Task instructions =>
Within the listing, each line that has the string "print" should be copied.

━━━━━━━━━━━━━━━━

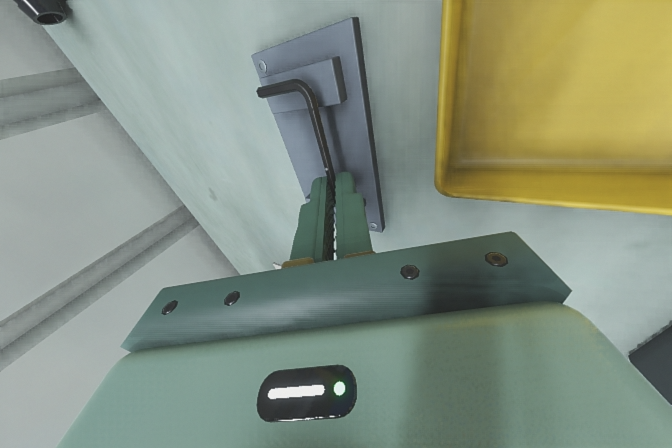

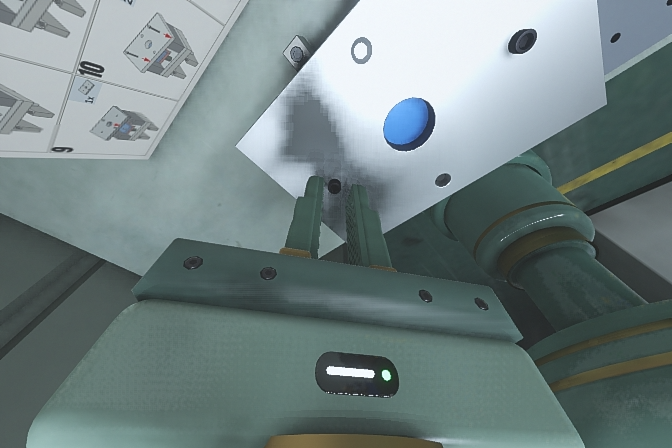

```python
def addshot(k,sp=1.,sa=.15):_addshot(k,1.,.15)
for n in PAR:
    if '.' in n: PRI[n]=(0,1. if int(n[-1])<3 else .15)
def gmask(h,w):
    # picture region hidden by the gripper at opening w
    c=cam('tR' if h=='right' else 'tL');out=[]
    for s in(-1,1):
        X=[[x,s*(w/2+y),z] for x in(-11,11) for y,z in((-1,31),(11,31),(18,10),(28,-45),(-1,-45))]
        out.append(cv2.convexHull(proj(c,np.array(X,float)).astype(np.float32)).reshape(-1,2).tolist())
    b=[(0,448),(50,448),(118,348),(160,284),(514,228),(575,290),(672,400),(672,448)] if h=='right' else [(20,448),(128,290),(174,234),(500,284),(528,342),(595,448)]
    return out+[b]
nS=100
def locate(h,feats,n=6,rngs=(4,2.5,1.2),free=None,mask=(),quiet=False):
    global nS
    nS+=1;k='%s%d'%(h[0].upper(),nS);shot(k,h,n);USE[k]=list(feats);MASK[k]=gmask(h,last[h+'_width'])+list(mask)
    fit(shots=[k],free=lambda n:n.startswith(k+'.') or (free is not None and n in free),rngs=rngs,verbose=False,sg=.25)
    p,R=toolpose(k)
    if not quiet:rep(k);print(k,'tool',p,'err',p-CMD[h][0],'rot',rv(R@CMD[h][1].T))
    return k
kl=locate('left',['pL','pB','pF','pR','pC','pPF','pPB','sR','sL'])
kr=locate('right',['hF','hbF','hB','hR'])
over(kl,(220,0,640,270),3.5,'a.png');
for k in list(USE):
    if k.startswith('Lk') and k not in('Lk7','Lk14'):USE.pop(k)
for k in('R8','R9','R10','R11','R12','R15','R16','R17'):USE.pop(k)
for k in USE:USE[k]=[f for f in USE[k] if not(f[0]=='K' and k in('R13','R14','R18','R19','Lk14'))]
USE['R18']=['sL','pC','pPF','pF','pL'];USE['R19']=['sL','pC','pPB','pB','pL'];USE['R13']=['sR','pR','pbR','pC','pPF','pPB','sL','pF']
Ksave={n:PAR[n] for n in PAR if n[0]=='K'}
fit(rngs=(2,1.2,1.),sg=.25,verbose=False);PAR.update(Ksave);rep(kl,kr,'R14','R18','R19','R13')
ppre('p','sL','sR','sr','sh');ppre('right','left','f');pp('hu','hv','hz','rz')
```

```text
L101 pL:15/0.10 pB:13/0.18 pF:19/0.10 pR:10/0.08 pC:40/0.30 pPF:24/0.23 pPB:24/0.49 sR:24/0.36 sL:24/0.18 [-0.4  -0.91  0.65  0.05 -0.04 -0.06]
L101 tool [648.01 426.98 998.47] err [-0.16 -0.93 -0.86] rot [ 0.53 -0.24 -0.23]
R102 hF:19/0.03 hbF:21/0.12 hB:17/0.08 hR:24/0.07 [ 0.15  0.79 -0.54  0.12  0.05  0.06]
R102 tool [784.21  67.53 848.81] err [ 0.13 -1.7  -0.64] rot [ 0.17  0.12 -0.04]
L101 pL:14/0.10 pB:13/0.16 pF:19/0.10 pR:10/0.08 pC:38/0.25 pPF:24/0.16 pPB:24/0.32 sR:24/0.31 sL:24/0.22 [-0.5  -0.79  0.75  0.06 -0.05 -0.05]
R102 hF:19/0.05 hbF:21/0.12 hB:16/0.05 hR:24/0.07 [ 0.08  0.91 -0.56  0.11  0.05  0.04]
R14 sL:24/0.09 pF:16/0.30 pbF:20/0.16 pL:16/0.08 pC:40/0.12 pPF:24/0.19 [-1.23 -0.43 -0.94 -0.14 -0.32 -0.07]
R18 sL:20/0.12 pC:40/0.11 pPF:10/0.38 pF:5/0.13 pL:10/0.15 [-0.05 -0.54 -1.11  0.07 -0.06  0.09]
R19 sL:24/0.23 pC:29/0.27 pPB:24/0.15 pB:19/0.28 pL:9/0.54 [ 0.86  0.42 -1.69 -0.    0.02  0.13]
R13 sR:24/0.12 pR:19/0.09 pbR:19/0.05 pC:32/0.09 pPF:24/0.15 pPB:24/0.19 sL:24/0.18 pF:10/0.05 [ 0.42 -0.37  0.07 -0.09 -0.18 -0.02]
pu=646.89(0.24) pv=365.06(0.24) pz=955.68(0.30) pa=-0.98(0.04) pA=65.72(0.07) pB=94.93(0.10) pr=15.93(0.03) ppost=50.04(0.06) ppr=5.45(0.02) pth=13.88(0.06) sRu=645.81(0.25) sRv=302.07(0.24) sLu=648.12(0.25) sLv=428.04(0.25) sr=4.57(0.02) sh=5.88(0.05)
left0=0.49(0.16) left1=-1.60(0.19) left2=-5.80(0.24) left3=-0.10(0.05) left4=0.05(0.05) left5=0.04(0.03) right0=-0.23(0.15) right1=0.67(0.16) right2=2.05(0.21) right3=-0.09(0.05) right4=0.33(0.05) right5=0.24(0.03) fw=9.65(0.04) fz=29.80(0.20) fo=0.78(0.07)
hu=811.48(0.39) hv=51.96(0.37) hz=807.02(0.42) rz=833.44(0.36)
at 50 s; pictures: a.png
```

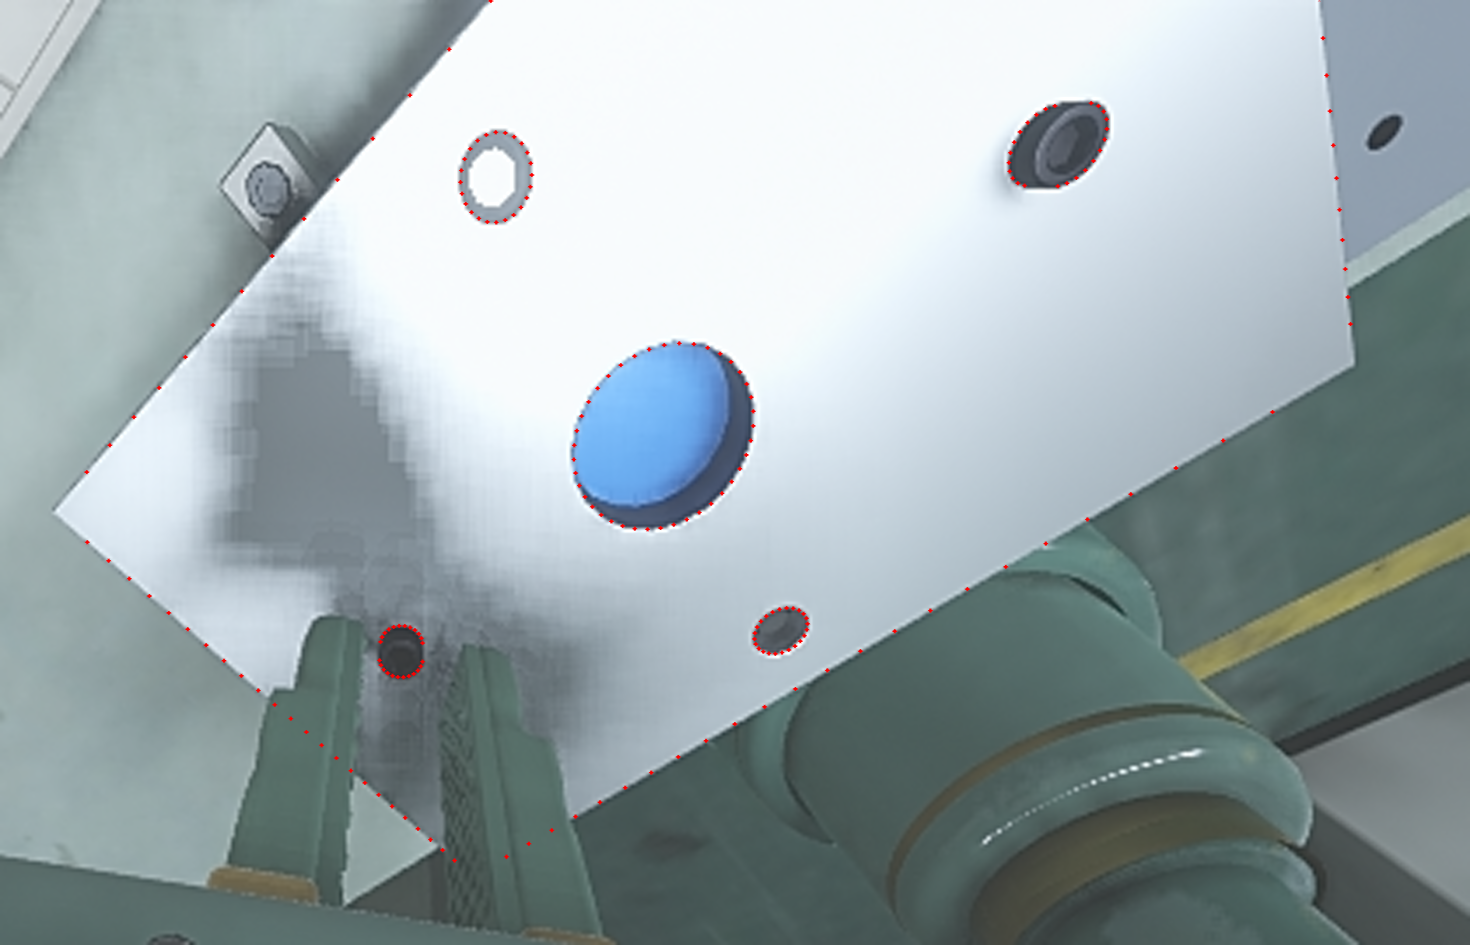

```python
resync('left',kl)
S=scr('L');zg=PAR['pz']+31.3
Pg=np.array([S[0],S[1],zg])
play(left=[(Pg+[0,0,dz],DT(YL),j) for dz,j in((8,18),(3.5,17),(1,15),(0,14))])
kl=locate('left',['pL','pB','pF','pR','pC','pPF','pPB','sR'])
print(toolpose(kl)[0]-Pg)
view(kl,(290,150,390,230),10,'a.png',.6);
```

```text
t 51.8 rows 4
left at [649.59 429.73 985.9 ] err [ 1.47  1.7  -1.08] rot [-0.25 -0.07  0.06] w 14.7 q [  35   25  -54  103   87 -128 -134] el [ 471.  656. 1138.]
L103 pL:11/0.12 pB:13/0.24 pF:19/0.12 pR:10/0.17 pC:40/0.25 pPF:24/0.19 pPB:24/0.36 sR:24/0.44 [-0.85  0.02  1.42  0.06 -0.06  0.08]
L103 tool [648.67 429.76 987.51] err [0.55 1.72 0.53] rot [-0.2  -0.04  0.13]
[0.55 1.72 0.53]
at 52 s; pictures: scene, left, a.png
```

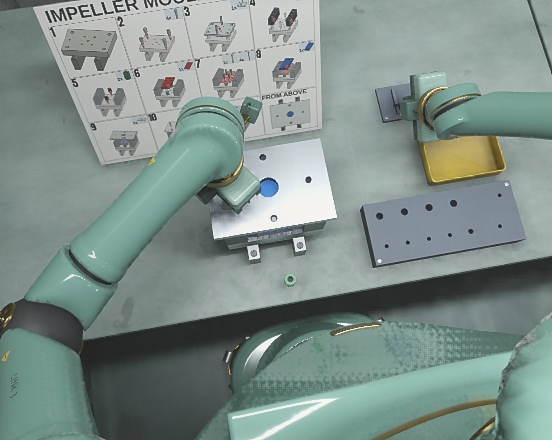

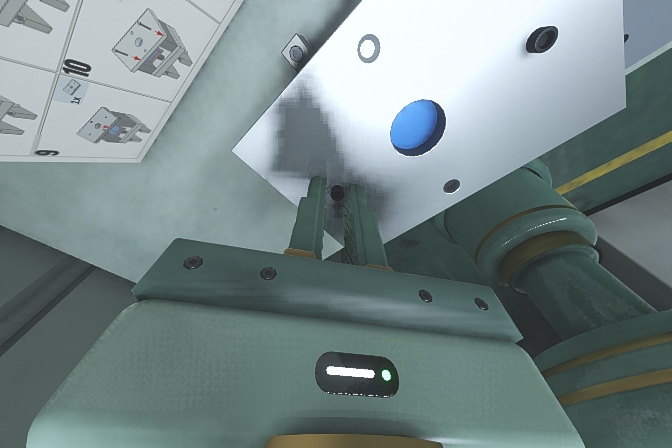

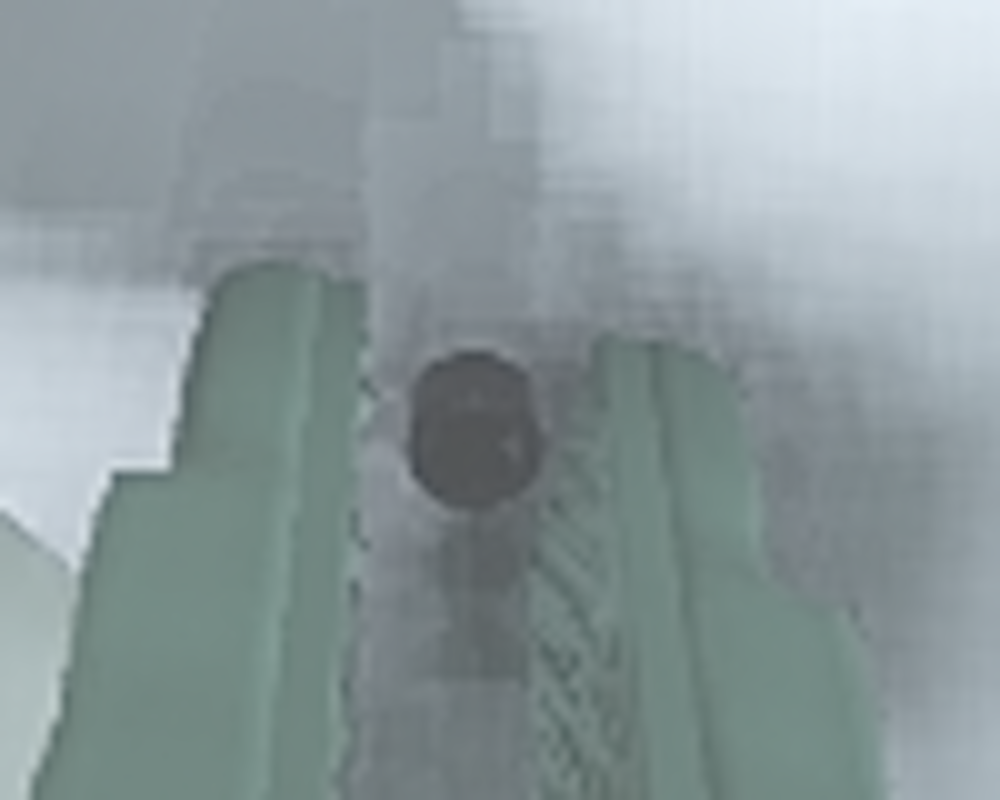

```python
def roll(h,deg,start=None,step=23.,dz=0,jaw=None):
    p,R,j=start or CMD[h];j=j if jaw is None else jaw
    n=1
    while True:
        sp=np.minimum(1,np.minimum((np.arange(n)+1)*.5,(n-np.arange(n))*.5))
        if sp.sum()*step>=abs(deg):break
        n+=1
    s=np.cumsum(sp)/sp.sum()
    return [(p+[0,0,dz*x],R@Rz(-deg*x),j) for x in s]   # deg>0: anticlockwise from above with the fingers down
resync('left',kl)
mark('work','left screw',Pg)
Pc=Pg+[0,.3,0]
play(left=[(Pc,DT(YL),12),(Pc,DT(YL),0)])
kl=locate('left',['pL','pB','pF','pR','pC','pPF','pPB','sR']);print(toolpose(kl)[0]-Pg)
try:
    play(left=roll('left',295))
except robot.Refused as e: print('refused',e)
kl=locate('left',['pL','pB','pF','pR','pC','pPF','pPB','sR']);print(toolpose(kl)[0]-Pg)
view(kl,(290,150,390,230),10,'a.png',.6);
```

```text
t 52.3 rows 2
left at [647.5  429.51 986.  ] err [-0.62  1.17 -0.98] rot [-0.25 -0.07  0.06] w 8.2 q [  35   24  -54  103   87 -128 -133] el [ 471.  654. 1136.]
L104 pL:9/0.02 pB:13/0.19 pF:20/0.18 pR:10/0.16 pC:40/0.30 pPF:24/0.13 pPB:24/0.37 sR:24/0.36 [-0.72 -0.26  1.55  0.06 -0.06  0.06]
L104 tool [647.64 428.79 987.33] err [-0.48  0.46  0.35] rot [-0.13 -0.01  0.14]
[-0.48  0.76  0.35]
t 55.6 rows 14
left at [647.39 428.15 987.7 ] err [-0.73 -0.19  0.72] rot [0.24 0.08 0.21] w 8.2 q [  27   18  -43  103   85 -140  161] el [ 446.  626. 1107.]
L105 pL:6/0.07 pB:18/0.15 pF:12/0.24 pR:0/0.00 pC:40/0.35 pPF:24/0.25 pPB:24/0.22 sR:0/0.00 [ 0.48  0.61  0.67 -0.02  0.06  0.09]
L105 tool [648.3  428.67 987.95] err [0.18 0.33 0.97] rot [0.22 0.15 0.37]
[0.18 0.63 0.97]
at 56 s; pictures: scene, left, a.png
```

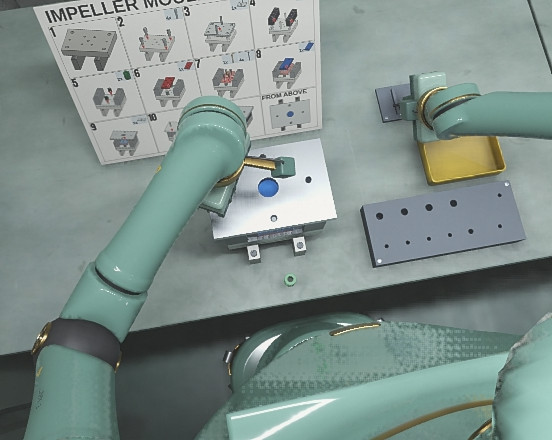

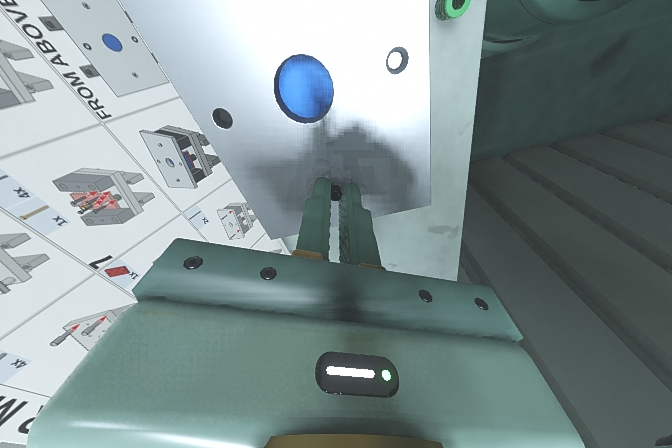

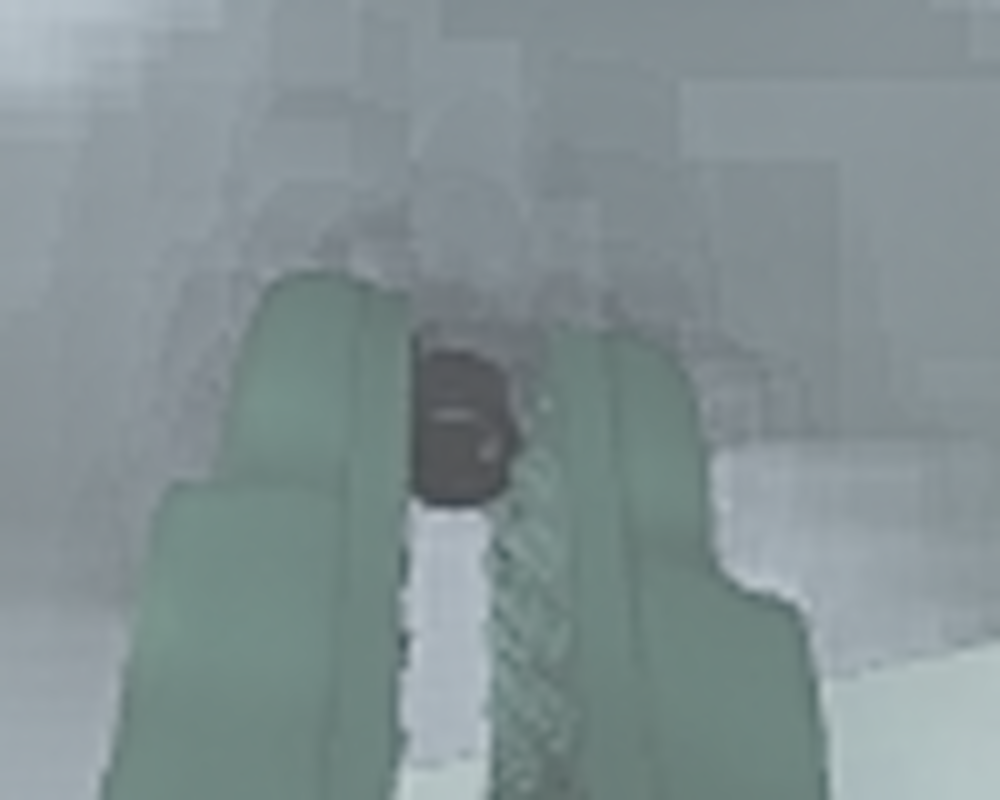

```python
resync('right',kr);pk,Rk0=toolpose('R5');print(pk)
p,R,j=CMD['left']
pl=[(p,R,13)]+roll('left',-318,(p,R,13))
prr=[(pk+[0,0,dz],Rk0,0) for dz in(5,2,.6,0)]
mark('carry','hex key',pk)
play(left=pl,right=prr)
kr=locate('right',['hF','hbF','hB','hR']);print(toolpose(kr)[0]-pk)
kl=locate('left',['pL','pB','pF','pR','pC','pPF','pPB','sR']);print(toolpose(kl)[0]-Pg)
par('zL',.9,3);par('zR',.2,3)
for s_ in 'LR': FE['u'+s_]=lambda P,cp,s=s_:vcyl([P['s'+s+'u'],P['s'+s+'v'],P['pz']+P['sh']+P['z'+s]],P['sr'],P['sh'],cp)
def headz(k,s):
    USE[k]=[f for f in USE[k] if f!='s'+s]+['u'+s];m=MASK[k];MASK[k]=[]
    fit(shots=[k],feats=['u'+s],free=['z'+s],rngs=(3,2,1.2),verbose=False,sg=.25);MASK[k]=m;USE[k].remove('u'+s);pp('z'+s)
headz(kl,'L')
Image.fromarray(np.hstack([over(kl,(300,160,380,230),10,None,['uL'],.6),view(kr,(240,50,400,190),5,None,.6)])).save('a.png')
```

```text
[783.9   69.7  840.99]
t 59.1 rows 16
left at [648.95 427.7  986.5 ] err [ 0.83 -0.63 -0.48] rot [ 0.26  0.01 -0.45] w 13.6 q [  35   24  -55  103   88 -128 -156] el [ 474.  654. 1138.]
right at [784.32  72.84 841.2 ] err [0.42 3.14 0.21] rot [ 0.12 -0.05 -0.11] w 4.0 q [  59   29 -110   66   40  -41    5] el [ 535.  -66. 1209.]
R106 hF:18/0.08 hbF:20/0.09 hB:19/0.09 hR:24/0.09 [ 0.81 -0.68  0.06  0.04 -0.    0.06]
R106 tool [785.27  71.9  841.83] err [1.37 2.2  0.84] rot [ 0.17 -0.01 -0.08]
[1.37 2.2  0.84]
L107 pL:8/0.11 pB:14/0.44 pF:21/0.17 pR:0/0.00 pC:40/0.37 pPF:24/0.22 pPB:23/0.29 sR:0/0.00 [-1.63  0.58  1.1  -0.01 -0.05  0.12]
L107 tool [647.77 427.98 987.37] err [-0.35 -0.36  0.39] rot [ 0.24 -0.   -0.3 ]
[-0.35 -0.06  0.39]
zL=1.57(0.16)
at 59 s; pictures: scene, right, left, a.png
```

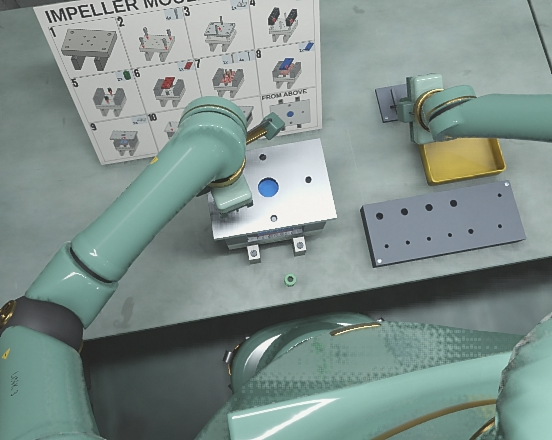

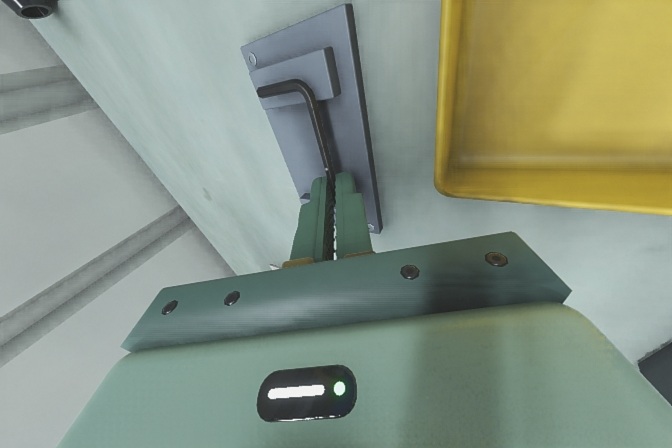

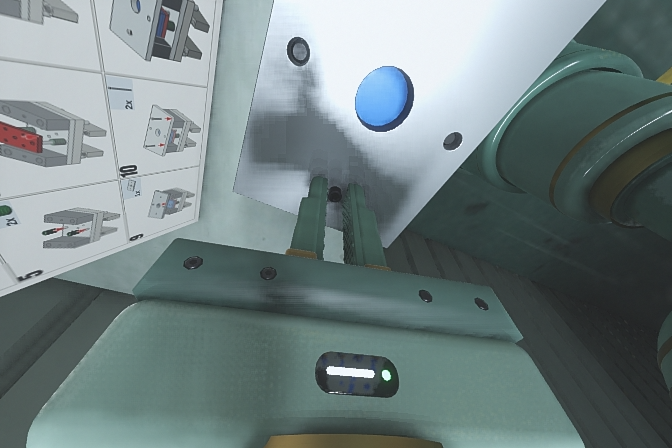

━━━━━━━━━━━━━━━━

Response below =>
    if not quiet:rep(k);print(k,'tool',p,'err',p-CMD[h][0],'rot',rv(R@CMD[h][1].T))
print(toolpose(kl)[0]-Pg)
kl=locate('left',['pL','pB','pF','pR','pC','pPF','pPB','sR']);print(toolpose(kl)[0]-Pg)
except robot.Refused as e: print('refused',e)
kl=locate('left',['pL','pB','pF','pR','pC','pPF','pPB','sR']);print(toolpose(kl)[0]-Pg)
resync('right',kr);pk,Rk0=toolpose('R5');print(pk)
kr=locate('right',['hF','hbF','hB','hR']);print(toolpose(kr)[0]-pk)
kl=locate('left',['pL','pB','pF','pR','pC','pPF','pPB','sR']);print(toolpose(kl)[0]-Pg)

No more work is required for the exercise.